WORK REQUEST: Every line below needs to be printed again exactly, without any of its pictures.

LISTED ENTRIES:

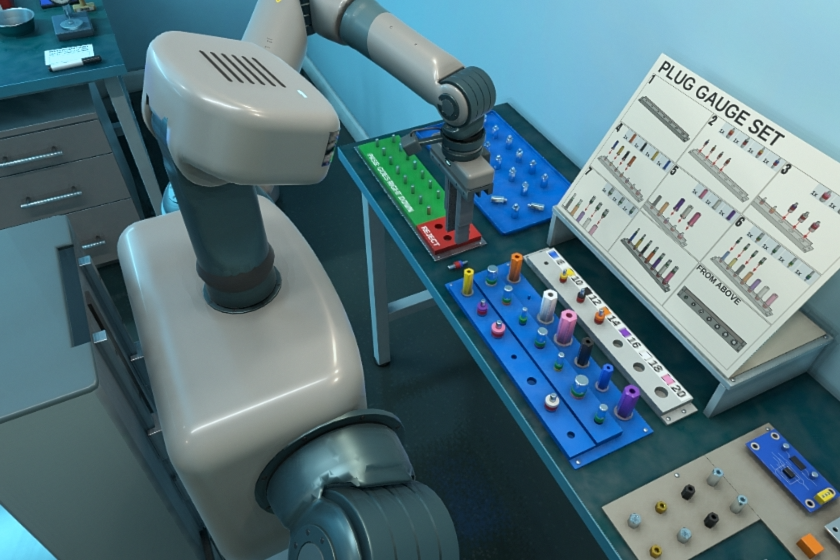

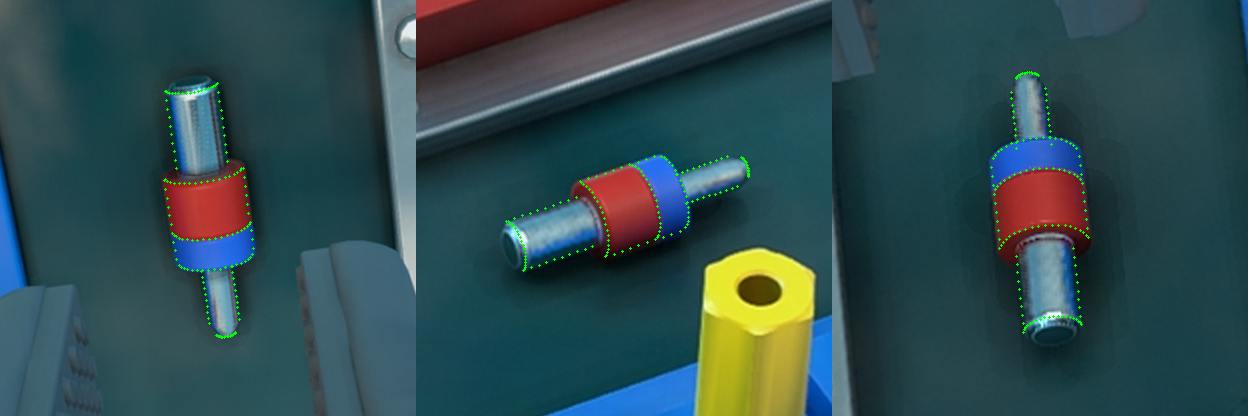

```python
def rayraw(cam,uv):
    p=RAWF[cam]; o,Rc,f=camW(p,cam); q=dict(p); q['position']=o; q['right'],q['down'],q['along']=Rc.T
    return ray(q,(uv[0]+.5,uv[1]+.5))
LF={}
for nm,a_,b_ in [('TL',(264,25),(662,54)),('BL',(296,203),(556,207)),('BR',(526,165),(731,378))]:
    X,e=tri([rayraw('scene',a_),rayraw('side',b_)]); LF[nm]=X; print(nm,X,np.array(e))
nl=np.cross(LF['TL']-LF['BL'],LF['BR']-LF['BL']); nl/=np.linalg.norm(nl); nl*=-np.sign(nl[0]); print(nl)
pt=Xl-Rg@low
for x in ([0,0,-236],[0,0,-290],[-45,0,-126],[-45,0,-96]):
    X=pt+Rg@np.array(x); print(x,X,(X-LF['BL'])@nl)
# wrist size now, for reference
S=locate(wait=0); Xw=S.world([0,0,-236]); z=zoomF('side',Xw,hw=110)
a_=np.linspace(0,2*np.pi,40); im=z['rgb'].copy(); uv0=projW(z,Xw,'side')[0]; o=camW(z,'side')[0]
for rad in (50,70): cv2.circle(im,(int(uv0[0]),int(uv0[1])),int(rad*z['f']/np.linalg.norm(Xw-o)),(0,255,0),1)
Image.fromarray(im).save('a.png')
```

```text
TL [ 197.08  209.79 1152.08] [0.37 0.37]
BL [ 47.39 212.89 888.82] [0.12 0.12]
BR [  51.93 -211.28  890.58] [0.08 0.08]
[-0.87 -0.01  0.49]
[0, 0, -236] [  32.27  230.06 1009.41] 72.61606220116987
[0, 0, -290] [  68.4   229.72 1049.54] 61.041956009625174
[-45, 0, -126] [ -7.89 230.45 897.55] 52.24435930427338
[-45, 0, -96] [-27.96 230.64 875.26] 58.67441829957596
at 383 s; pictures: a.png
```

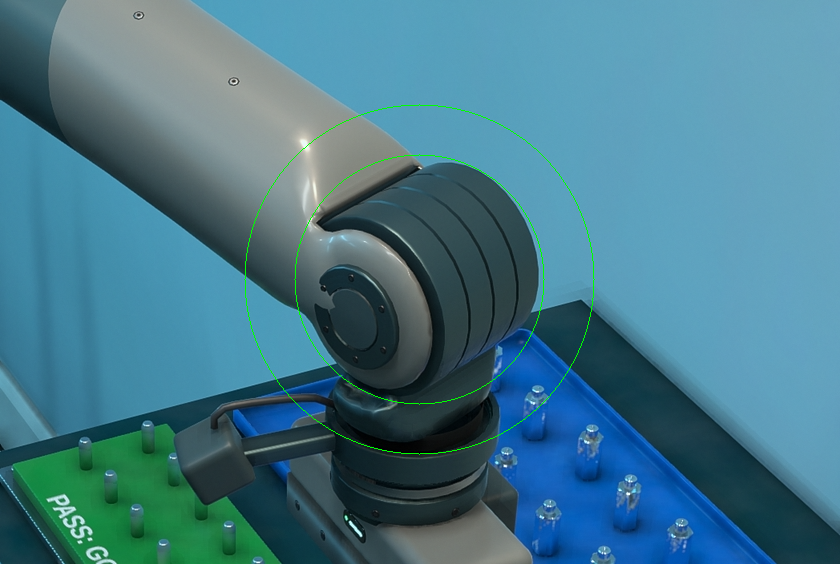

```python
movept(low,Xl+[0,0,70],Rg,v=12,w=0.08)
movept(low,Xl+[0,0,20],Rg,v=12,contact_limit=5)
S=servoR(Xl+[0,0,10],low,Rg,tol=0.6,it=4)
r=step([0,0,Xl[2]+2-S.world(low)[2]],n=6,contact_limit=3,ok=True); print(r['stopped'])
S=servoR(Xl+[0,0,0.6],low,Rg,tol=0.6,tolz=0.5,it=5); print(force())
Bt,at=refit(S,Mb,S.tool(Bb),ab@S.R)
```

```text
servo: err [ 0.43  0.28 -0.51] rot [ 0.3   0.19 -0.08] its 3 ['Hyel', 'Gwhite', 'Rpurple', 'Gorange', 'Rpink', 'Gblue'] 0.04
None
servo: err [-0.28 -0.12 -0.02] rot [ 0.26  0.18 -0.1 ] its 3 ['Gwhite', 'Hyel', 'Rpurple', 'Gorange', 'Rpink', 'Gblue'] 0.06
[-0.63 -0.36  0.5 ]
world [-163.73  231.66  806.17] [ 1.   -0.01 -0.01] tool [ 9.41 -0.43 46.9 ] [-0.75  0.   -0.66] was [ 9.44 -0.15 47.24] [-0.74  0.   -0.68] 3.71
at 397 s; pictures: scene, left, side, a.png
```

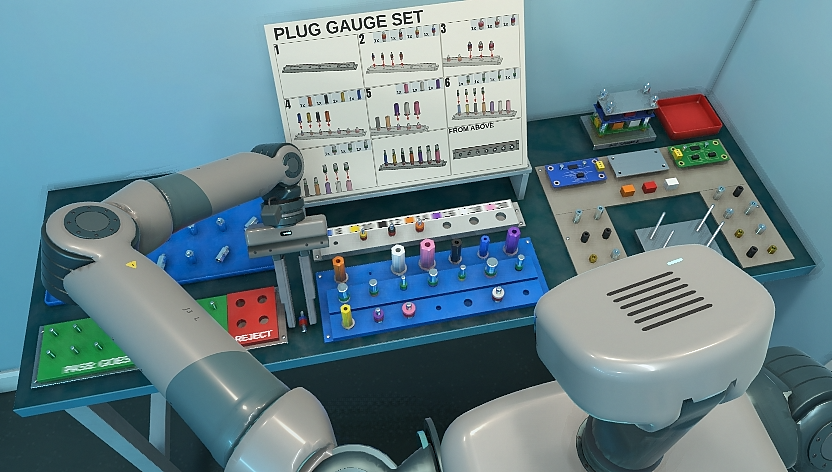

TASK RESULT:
```python
def rayraw(cam,uv):
    p=RAWF[cam]; o,Rc,f=camW(p,cam); q=dict(p); q['position']=o; q['right'],q['down'],q['along']=Rc.T
    return ray(q,(uv[0]+.5,uv[1]+.5))
LF={}
for nm,a_,b_ in [('TL',(264,25),(662,54)),('BL',(296,203),(556,207)),('BR',(526,165),(731,378))]:
    X,e=tri([rayraw('scene',a_),rayraw('side',b_)]); LF[nm]=X; print(nm,X,np.array(e))
nl=np.cross(LF['TL']-LF['BL'],LF['BR']-LF['BL']); nl/=np.linalg.norm(nl); nl*=-np.sign(nl[0]); print(nl)
pt=Xl-Rg@low
for x in ([0,0,-236],[0,0,-290],[-45,0,-126],[-45,0,-96]):
    X=pt+Rg@np.array(x); print(x,X,(X-LF['BL'])@nl)
# wrist size now, for reference
S=locate(wait=0); Xw=S.world([0,0,-236]); z=zoomF('side',Xw,hw=110)
a_=np.linspace(0,2*np.pi,40); im=z['rgb'].copy(); uv0=projW(z,Xw,'side')[0]; o=camW(z,'side')[0]
for rad in (50,70): cv2.circle(im,(int(uv0[0]),int(uv0[1])),int(rad*z['f']/np.linalg.norm(Xw-o)),(0,255,0),1)
Image.fromarray(im).save('a.png')
```

```text
TL [ 197.08  209.79 1152.08] [0.37 0.37]
BL [ 47.39 212.89 888.82] [0.12 0.12]
BR [  51.93 -211.28  890.58] [0.08 0.08]
[-0.87 -0.01  0.49]
[0, 0, -236] [  32.27  230.06 1009.41] 72.61606220116987
[0, 0, -290] [  68.4   229.72 1049.54] 61.041956009625174
[-45, 0, -126] [ -7.89 230.45 897.55] 52.24435930427338
[-45, 0, -96] [-27.96 230.64 875.26] 58.67441829957596
at 383 s; pictures: a.png
```


```python
movept(low,Xl+[0,0,70],Rg,v=12,w=0.08)
movept(low,Xl+[0,0,20],Rg,v=12,contact_limit=5)
S=servoR(Xl+[0,0,10],low,Rg,tol=0.6,it=4)
r=step([0,0,Xl[2]+2-S.world(low)[2]],n=6,contact_limit=3,ok=True); print(r['stopped'])
S=servoR(Xl+[0,0,0.6],low,Rg,tol=0.6,tolz=0.5,it=5); print(force())
Bt,at=refit(S,Mb,S.tool(Bb),ab@S.R)
```

```text
servo: err [ 0.43  0.28 -0.51] rot [ 0.3   0.19 -0.08] its 3 ['Hyel', 'Gwhite', 'Rpurple', 'Gorange', 'Rpink', 'Gblue'] 0.04
None
servo: err [-0.28 -0.12 -0.02] rot [ 0.26  0.18 -0.1 ] its 3 ['Gwhite', 'Hyel', 'Rpurple', 'Gorange', 'Rpink', 'Gblue'] 0.06
[-0.63 -0.36  0.5 ]
world [-163.73  231.66  806.17] [ 1.   -0.01 -0.01] tool [ 9.41 -0.43 46.9 ] [-0.75  0.   -0.66] was [ 9.44 -0.15 47.24] [-0.74  0.   -0.68] 3.71
at 397 s; pictures: scene, left, side, a.png
```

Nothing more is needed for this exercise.